彼らは私について何も知らない。何が好きで、どんな風に話して、私と過ごす時間がどんなものか。知りはしないが、私をみて眉をひそめてそっと目を逸らす。なぜなら夫に死なれた私が、かわいそうだから。

ふざけんなよクソが。何も知らへんくせに。あらゆる罵詈雑言が頭の中に浮かんだが、全然足りない。怒るの得意じゃないんだけど、キレ散らかしたい時はどうすればいい?このままダッシュで走っていって、祭壇の花の中に飛び込めばいいのか?いやいや、それめちゃくちゃお涙頂戴ですわ、そんなんいらんねん。
そういえば喪主挨拶あるな。マイク握って叫んだらええんか?あれ、もしかしてエミネム的な何か?あの人いっつもマイク握ってキレてるし。なるほど、分かりました。はーい、集合〜。今から人生で絶対使う機会がないだろうと思ってた言葉、言っちゃいま〜す。マザーファッカー!!!!!!!

握りしめた拳を手洗い場の端に打ち付けたら、ゴン、と鈍い音がした。今日の喪主はエミネムや。喪主挨拶は私のマイクパフォーマンス。お前ら目ぇ逸らしている場合ちゃうぞ?目ぇから血ぃ出るまで刮目しいや?全員、道連れにしたるからな。

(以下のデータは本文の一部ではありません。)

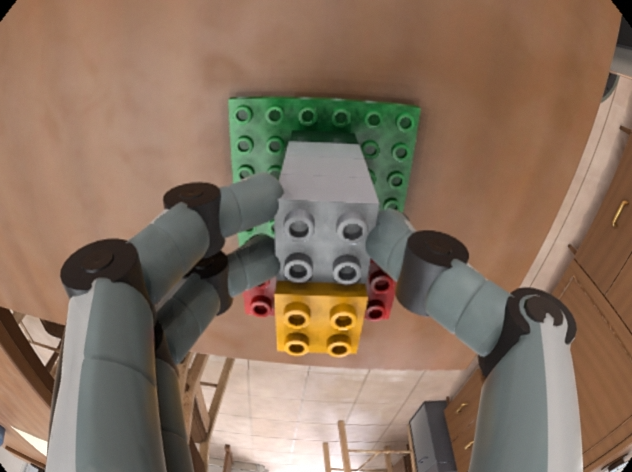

エミネムと化し怒りに震える私であったが、同時にこの日まで自分が哀れまているなんて思いもしなかったことも考えた。沢山友達に会ったけど、みんな普通だったな。普通に話したり、泣いたり、笑ったり。それって結構難しいことだったと思うけど。だからとりあえず今日まで来たな。これからも、多分大丈夫だとは思いたい。

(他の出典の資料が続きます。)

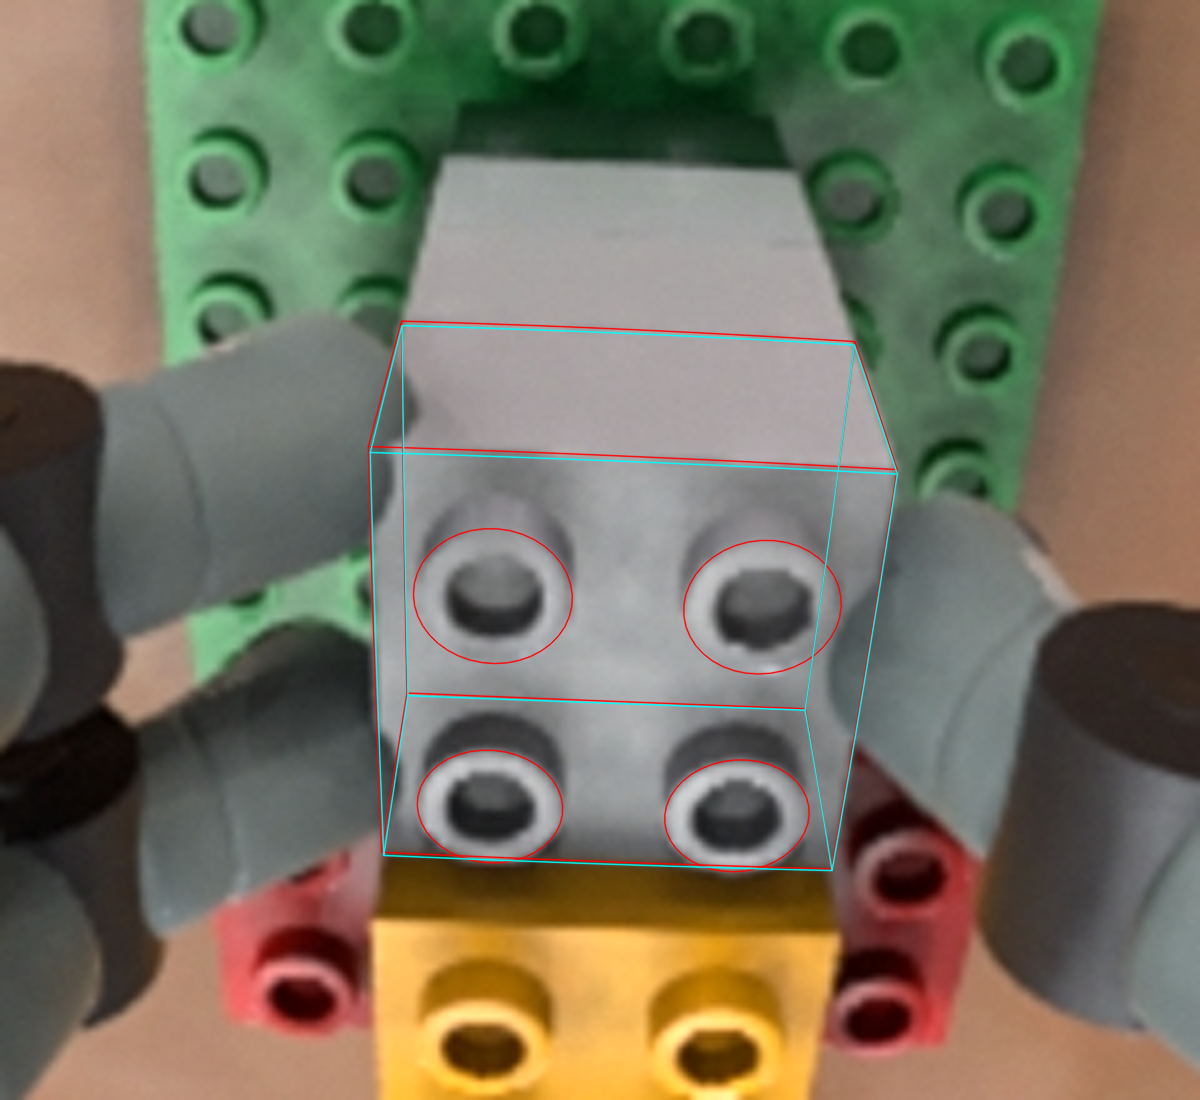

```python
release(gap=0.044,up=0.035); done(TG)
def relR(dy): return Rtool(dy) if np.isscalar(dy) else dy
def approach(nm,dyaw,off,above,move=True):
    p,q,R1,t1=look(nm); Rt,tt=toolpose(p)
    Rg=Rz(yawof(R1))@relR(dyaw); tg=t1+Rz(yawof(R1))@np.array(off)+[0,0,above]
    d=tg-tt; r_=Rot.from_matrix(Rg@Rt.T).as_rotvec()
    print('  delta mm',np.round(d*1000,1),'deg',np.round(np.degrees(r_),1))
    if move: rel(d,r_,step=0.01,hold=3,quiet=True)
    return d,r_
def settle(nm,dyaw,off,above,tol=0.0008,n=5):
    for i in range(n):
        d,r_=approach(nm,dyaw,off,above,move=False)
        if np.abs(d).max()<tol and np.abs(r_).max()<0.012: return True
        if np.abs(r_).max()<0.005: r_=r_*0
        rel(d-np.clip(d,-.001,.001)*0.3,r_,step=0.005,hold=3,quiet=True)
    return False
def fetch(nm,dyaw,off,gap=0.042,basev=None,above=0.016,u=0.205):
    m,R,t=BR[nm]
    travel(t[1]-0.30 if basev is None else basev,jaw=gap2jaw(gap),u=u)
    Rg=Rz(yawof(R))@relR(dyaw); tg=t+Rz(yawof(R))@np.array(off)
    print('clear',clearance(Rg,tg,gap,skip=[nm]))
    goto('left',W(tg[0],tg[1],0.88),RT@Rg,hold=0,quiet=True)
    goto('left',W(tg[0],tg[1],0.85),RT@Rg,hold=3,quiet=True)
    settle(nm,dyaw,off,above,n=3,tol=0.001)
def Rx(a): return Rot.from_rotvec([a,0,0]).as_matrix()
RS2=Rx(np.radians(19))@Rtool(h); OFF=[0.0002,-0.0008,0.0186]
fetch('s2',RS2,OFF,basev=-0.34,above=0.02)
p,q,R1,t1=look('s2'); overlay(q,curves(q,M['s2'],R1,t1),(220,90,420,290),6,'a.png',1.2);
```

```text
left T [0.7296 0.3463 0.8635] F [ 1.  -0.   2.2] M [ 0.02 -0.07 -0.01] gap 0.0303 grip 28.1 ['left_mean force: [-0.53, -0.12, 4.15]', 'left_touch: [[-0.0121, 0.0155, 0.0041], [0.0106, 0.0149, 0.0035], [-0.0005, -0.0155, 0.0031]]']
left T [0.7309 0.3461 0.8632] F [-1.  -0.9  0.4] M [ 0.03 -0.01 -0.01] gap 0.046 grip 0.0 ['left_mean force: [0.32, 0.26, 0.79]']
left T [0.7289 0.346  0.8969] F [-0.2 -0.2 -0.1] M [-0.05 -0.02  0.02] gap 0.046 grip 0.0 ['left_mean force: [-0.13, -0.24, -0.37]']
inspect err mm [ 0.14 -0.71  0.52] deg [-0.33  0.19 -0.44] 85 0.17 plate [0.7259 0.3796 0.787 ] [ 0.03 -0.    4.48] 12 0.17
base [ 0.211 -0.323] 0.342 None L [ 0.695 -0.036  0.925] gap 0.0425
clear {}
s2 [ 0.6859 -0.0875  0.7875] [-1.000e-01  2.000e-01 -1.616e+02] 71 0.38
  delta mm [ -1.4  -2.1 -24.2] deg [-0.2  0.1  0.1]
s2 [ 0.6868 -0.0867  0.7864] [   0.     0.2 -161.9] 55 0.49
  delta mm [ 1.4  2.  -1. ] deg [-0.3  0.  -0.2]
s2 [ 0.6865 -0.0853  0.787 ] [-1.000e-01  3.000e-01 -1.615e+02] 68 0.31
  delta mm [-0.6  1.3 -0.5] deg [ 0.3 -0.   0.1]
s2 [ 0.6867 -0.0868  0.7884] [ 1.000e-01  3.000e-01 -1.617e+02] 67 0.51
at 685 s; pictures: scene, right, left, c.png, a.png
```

お経をきくのが嫌すぎて、葬式は自由葬にしてもらい、山田の友人達に献歌をお願いしていたのだが(その節は無茶振りすみませんでした)、くるりのワンダーフォーゲルが流れ出した途端にエミネム云々はどうでも良くなった。そうそうこの人たち、というか山田の友人達の多くは、私がエミネムにならなくても、勝手に歌ったり踊ったりしてパーティを始める人たちで、山田もその一員だったのだ。よかったね、楽しい人生だったね、ってなにも良くないわ。はいもう一回言います。マザーファッカー!!!!!!!

私の喪主挨拶がエミネムだったかは分からないが、山田の葬式はこれまで出た中で一番良い葬式で、これから出る中でも一番良い葬式だったと思う。色々言いたいことがあるかもしれないけど、山田、そこは感謝しろ。

さて、この1年、色々な形で私たち家族に関わって下さったみなさん、ありがとうございました。気が付いた時には怒りを感じたけれど、そっと目を逸らした人たちのことを私は否定出来ない。それはある意味一番平和な方法だからだ。

けれど、そこを飛び越えて手が差し伸べられることが、届けられる言葉が、あるいはそっと届く眼差しの一つ一つが、どれだけ私を支えたかしれない。それは私のことを思いやってくれた、ということはもちろん、なんというか人間同士が関わり合うことにおいての勇気、みたいなものをそっと見せてもらっている気がした。愛と勇気だけが友達さ、ってそんなことあるかい?と思っていたけれど、やなせたかし先生はいつも正しい。こういう時に、友達はいつも愛と勇気の形をしてやって来る。

みんなありがとう、これからもよろしくね。あの日の喪主がエミネムだったこと、ずっと黙っててごめんね。